Toets aan initiatief
In het erfinrichtingsplan (zie bijlage 1 bij deze toelichting) is weergegeven dat het erf op een zorgvuldige manier in het landschap wordt ingepast. Hierbij is rekening gehouden met het herstel van de kleinschaligheid van het landschap, herstel van groene inbedding van de huidige boerderij en aandacht voor natuur op het erf en in het landschap. De ontwikkeling aan de Molenhoekweg 2 sluit dan ook aan bij het gebiedskenmerk van de ‘Laag van het agrarisch cultuurlandschap’.
3. Laag van de beleving
In de laag van de beleving komen de natuurlijke, functionele en sociale processen bij elkaar. Dit is
de laag die gaat over de beleefbaarheid van ruimtelijke kwaliteit, identiteit en tijdsdiepte, van recreatieve gebruiksmogelijkheden die een belangrijke rol spelen bij de waardering van de leefomgeving. De laag van de beleving is de laag van de verbinding en het netwerk; tussen het stedelijke en het landelijke, de cultuur en de natuur, snel en traag, oud en nieuw, tussen nut en schoonheid. De laag van de beleving benut vooral de kwaliteiten van de andere drie lagen, maar voegt ook eigen kenmerken toe, zoals landgoederen, recreatieparken en recreatieve routes. Het stelt kwaliteiten zoals de natuur, de productielandschappen en de steden in een ander daglicht en maakt ze beleefbaar en tot een belevenis.

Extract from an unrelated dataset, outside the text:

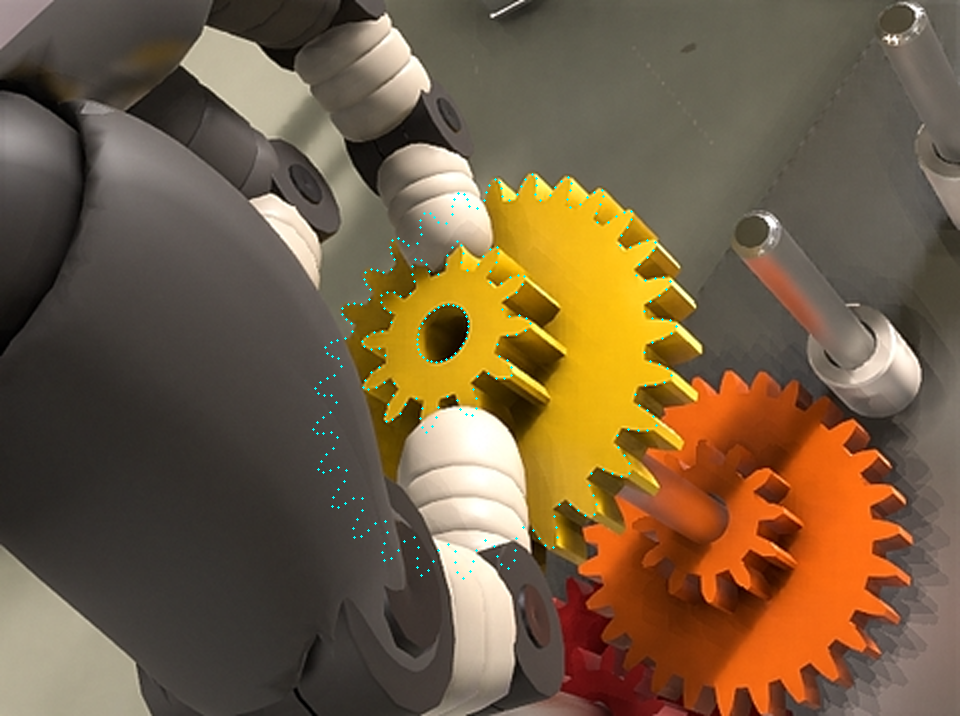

![](i_NL.IMRO.0148.BgemDlfshz16-vs01_afbeelding45.png)
Toets aan initiatief
Het plangebied valt binnen het IJssellinie inundatieveld. In de gebiedskenmerken is dit gebied één van de bakens in de tijd en geldt er een cultuurhistorische ambitie. Het creëren van verbindingen en verbanden tussen bestaande bakens die onderdeel van een groter geheel zijn, maar nu verloren of geïsoleerd in het landschap liggen is een onderdeel van die ambitie. Ook is het mogelijk bakens van deze tijd toe te voegen. Onderliggend initiatief maakt het erf toekomstbestendig, hiermee kan het karakteristieke erf met markante boerderij in stand gehouden worden.

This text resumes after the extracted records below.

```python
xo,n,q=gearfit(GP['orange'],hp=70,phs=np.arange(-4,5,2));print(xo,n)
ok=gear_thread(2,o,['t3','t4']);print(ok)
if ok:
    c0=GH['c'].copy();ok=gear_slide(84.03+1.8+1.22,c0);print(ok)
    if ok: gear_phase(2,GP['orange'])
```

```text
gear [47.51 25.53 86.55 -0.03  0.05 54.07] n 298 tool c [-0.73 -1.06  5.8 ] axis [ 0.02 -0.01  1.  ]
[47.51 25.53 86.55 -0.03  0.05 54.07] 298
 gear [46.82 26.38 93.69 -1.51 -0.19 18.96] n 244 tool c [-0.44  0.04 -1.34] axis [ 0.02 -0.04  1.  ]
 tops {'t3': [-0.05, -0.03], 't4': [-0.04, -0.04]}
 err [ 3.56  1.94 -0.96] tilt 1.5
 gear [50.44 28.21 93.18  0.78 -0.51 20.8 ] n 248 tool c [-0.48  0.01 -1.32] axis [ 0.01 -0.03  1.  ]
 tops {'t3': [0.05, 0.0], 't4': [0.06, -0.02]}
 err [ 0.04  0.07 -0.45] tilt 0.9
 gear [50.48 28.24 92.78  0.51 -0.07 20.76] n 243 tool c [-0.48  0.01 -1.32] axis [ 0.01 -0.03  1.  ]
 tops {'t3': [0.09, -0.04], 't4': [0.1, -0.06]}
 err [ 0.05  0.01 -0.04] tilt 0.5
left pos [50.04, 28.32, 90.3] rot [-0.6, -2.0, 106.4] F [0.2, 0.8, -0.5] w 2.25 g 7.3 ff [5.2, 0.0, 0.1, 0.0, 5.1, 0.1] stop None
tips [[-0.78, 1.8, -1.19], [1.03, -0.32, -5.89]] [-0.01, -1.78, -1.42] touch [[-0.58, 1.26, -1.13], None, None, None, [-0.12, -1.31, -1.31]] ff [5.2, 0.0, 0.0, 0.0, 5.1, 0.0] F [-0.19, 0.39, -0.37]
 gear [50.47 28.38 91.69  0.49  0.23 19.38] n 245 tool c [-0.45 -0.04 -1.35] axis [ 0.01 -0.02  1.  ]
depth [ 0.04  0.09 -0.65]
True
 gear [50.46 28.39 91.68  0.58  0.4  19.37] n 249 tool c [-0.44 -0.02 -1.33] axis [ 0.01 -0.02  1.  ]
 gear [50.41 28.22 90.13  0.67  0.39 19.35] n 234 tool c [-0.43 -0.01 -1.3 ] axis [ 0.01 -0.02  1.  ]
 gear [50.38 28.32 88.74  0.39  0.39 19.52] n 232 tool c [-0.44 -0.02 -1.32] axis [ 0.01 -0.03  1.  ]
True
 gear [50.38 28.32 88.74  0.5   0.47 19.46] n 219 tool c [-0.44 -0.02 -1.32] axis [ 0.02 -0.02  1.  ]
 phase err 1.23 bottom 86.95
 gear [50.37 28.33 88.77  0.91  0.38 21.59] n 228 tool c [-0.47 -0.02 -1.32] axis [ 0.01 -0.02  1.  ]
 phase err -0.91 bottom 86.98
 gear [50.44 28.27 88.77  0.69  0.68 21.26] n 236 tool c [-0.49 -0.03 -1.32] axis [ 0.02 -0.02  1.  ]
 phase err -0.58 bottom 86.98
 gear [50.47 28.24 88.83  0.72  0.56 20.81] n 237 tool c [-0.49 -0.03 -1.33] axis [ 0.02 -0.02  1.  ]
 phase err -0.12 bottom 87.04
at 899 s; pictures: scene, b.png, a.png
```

Daarnaast maakt het gebied onderdeel uit van ‘donkerte’. De ambitie is de huidige ‘donkere’ gebieden, ten minste zo donker te houden, maar bij ontwikkelingen ze liever nog wat donkerder te maken. Dit betekent op praktisch niveau terughoudend zijn met verlichting en het rustige en onthaaste karakter behouden. Functionele verlichting op het werk-erf wordt ’s avonds uitgeschakeld met een tijd sensor.

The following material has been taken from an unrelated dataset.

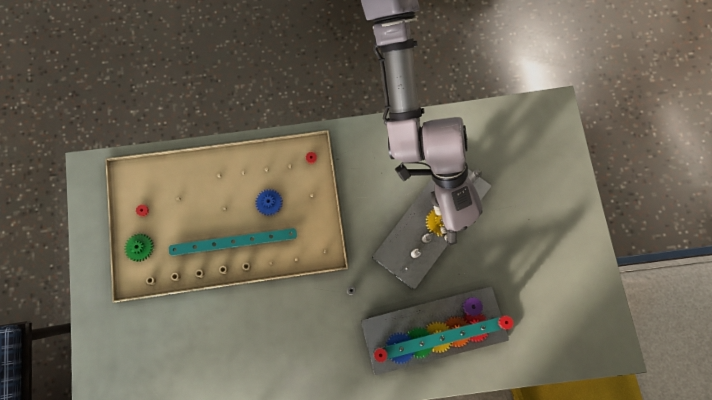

Het erfinrichtingsplan, welke als voorwaardelijke verplichting in de regels is opgenomen waarborgt het behoud en herstel van de oude erfstructuren. Met het onderliggende initiatief worden ook nieuwe elementen toegevoegd, voorbeelden van deze nieuwe elementen zijn het aanleggen van een plas- dras en beplanting. Hiermee blijven oude bakens behouden en wordt de verbinding met het
omliggende landschap gelegd. Daarnaast wordt er terughoudend omgegaan met verlichting op het erf. Hiermee voldoet het plan aan de Laag van de beleving.